TWOP on culinary icons: "The chefs all look like they want to die as Gail adds that they have a whole panel of chefs waiting to judge their dessert on increasingly bizarre unattainable and constantly shifting standards. Orlando is in an extra tizzy because his culinary icon Iron Chef Cat Cora is on the panel! He is obviously totally reading that off a teleprompter because NO ONE has Iron Chef Cat Cora as a culinary icon."

CultureMob on Johnny needs a drink: "Johnny shows up in the kitchen, and you know that he’s pissed Gail didn’t tell him about drinks in time for him to get out of this. He immediately starts taking it out on the chefs, shooting down Chris’ idea to make his dessert look like beef wellington with a terse 'Isn’t beef wellington English?' A quick Wikipedia search reveals that no one’s really sure where it comes from, but I’ll go with Johnny on this. Johnny is more accepting of Matthew’s idea to re-create manicotti, which is undisputedly Italian, so instead goes the old 'man, you must be feeling a LOT of PRESSURE! Do you think you’re going to be in the finale? DO YOU??' route. He also can’t shoot Orlando’s paella idea down, so he continues his tour of terror and asks Orlando who he’s threatened by, forcing Orlando to contemplate everyone else’s dish instead of his own. Insidious, Iuzzini. Sally’s up, and when she reveals that she hasn’t decided which route to go down yet, Johnny pounces. 'Are you tired? Are you stressed out?' he asks, clearly hoping to incite a nervous breakdown. 'Tell me what you’re going to do right…' he pauses, '…to make sure your dessert is better than anyone else’s.' Johnny’s a good mean girl. 'You don’t even have a plan!' he states, relentlessly. 'You’ve only got an hour and a half left!' Don’t keep Johnny away from the cocktails again, Gail. He gets angry."
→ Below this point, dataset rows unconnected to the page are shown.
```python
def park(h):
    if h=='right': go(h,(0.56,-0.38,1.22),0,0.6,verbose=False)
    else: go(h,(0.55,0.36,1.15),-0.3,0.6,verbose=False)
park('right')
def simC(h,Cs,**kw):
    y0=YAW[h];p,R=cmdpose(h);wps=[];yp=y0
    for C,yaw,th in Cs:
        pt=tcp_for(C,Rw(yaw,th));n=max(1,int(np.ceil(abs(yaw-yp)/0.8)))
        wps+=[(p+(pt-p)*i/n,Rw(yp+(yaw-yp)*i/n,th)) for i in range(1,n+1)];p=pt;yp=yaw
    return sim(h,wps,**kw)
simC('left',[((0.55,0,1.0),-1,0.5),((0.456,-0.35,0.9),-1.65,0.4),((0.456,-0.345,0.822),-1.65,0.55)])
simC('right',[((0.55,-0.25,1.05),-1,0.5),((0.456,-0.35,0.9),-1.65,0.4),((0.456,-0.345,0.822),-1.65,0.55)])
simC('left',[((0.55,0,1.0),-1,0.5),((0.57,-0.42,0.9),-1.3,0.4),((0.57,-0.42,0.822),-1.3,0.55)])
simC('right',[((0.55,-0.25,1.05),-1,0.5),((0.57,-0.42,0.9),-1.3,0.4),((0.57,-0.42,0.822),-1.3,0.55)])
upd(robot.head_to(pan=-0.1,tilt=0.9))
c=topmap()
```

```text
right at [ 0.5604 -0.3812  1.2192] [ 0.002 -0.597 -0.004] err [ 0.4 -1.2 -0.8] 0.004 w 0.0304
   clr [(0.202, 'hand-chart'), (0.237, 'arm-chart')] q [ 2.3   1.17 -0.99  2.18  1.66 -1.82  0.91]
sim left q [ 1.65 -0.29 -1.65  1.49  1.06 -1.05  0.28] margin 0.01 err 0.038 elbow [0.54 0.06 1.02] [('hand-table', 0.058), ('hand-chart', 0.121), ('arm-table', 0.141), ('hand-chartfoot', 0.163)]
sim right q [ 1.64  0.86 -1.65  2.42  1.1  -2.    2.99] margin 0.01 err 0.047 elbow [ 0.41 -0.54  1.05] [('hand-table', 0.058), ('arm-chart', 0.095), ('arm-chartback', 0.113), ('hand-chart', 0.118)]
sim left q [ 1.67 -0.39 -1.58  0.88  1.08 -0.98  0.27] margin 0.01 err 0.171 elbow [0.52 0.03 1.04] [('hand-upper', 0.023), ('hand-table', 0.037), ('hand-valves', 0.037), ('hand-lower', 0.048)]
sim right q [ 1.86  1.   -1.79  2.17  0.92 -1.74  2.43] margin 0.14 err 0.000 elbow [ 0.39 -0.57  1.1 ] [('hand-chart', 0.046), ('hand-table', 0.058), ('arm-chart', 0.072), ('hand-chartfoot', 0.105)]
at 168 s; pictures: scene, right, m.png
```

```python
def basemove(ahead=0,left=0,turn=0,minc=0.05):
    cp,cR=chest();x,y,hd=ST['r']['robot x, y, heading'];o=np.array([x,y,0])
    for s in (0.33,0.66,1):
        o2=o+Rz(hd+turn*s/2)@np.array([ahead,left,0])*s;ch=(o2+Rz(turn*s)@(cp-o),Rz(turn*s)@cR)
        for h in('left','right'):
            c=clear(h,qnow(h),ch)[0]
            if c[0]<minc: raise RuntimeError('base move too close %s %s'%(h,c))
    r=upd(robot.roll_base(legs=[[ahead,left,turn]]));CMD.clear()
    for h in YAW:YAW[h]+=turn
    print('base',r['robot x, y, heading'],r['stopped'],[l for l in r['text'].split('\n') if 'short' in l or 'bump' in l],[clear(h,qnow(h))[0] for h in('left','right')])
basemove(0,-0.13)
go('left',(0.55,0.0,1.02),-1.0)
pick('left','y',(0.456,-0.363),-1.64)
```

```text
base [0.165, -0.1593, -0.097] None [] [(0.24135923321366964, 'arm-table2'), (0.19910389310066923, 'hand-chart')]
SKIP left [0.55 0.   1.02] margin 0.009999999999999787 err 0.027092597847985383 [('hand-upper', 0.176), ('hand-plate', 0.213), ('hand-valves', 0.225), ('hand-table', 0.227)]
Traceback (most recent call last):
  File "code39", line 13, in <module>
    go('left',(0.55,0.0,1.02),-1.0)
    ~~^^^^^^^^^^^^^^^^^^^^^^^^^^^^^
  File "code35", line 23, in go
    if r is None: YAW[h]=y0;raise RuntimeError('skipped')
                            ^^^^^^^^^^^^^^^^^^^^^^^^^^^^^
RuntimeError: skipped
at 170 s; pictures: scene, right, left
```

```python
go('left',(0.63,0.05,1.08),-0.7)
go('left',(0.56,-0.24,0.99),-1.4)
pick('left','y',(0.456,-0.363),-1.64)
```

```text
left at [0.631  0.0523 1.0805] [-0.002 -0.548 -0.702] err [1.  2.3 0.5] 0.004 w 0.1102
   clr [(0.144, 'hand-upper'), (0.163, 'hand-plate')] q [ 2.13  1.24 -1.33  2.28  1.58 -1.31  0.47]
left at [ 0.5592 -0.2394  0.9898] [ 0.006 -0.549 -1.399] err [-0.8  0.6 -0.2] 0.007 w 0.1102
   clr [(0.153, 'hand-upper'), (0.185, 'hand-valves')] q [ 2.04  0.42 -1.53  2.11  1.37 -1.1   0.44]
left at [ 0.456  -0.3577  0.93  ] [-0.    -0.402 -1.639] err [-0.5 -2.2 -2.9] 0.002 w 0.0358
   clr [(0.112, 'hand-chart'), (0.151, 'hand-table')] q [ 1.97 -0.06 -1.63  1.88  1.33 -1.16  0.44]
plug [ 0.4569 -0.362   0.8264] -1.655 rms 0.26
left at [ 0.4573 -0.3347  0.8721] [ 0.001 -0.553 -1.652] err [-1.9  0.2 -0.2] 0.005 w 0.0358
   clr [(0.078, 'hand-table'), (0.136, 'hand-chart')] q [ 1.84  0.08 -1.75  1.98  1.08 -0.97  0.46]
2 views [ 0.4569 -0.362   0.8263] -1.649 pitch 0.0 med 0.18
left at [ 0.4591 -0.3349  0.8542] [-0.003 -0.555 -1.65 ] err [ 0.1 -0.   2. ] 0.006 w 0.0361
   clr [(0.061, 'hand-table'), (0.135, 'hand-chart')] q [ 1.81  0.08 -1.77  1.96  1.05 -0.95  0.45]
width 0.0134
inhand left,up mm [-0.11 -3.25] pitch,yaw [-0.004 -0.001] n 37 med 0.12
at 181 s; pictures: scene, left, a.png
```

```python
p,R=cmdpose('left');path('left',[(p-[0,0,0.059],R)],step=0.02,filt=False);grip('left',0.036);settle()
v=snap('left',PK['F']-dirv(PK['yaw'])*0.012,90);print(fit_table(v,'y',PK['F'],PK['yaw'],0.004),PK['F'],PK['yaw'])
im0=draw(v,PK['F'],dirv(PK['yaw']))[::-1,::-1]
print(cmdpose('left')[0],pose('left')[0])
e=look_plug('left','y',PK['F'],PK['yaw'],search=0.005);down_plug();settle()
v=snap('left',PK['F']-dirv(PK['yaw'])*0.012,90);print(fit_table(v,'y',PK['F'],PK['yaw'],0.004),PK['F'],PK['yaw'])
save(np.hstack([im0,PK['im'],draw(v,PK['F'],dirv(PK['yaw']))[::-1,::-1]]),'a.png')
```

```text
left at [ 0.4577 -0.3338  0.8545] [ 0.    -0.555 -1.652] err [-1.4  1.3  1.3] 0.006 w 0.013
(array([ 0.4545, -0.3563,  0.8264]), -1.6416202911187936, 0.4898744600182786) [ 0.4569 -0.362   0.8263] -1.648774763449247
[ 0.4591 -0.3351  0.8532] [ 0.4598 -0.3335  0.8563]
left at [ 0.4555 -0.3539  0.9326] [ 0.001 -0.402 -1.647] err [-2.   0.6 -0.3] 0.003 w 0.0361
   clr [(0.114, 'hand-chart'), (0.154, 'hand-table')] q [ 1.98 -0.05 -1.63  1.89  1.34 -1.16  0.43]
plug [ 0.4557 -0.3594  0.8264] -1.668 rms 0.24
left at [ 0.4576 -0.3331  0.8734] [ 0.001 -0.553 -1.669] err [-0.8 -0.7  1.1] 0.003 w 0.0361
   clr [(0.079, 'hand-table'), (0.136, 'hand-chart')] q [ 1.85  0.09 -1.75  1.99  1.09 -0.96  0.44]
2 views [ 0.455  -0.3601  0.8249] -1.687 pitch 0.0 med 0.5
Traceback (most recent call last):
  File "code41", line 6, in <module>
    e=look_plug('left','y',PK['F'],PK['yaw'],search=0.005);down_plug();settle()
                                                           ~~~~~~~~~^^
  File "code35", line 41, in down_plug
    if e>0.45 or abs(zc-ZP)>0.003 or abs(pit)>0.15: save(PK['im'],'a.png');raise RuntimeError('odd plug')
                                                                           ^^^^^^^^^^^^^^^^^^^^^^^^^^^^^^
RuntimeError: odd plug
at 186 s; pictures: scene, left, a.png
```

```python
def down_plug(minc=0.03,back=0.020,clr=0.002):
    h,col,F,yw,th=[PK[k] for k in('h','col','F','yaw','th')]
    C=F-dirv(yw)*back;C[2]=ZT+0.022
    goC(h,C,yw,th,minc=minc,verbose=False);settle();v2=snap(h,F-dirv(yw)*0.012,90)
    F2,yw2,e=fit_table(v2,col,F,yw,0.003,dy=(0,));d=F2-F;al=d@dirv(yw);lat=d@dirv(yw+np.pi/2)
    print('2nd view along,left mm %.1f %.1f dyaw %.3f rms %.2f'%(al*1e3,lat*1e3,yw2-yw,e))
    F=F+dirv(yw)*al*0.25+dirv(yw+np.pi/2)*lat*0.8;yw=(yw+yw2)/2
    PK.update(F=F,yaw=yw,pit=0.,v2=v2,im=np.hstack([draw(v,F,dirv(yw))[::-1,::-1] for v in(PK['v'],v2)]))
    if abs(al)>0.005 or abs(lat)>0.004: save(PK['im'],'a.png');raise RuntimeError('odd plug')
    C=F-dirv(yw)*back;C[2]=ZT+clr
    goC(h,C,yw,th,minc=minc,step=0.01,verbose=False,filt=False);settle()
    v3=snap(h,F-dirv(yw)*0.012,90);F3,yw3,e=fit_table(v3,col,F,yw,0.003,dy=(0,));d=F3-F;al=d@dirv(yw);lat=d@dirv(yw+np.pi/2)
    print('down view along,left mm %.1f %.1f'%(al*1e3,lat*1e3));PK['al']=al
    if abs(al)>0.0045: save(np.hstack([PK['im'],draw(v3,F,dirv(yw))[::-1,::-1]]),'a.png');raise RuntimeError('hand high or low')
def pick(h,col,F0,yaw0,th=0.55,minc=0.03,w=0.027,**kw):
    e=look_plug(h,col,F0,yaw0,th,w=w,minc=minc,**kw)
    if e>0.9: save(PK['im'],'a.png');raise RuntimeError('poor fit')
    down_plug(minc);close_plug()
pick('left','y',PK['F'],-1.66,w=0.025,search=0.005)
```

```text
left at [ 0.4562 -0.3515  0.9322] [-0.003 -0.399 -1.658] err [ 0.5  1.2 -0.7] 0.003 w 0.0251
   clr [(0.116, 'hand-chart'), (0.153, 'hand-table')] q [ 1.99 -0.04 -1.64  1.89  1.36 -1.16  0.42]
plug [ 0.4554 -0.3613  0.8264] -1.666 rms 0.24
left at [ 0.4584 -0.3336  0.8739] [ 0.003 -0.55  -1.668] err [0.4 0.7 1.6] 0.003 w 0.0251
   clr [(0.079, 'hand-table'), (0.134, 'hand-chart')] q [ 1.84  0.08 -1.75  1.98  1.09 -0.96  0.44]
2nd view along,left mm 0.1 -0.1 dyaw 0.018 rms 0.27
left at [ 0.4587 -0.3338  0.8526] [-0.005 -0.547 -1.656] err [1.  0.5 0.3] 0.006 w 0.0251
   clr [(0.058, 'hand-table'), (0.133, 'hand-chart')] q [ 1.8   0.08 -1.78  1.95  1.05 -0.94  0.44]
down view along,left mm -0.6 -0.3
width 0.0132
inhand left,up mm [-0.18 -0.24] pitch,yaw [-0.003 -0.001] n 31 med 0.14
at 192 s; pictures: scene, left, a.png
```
Eater on "salads": "Sally’s Cuban sandwich is awfully impressive looking, especially for being so indecisive for most of the challenge. Cream cheese and pineapple makes us think of things our grandmothers made with Jell-O and canned fruit cocktail (heavy syrup, of course). We gag a bit at the thought of the combination, but the judges mustn’t have had such a grandmother and thus no such association — so they dig it okay."

Jordan Baker on winning: "They call the chefs back, and Cat announces that the winner of this challenge is… Sally. Boooo. She’s happy to have finally won a challenge. Matthew gently and handsomely says 'I knew it was you' and hugs her. Oh, god, I bet his hugs are so good. I bet they’re like wearing a Snuggie made of cotton candy and dreams."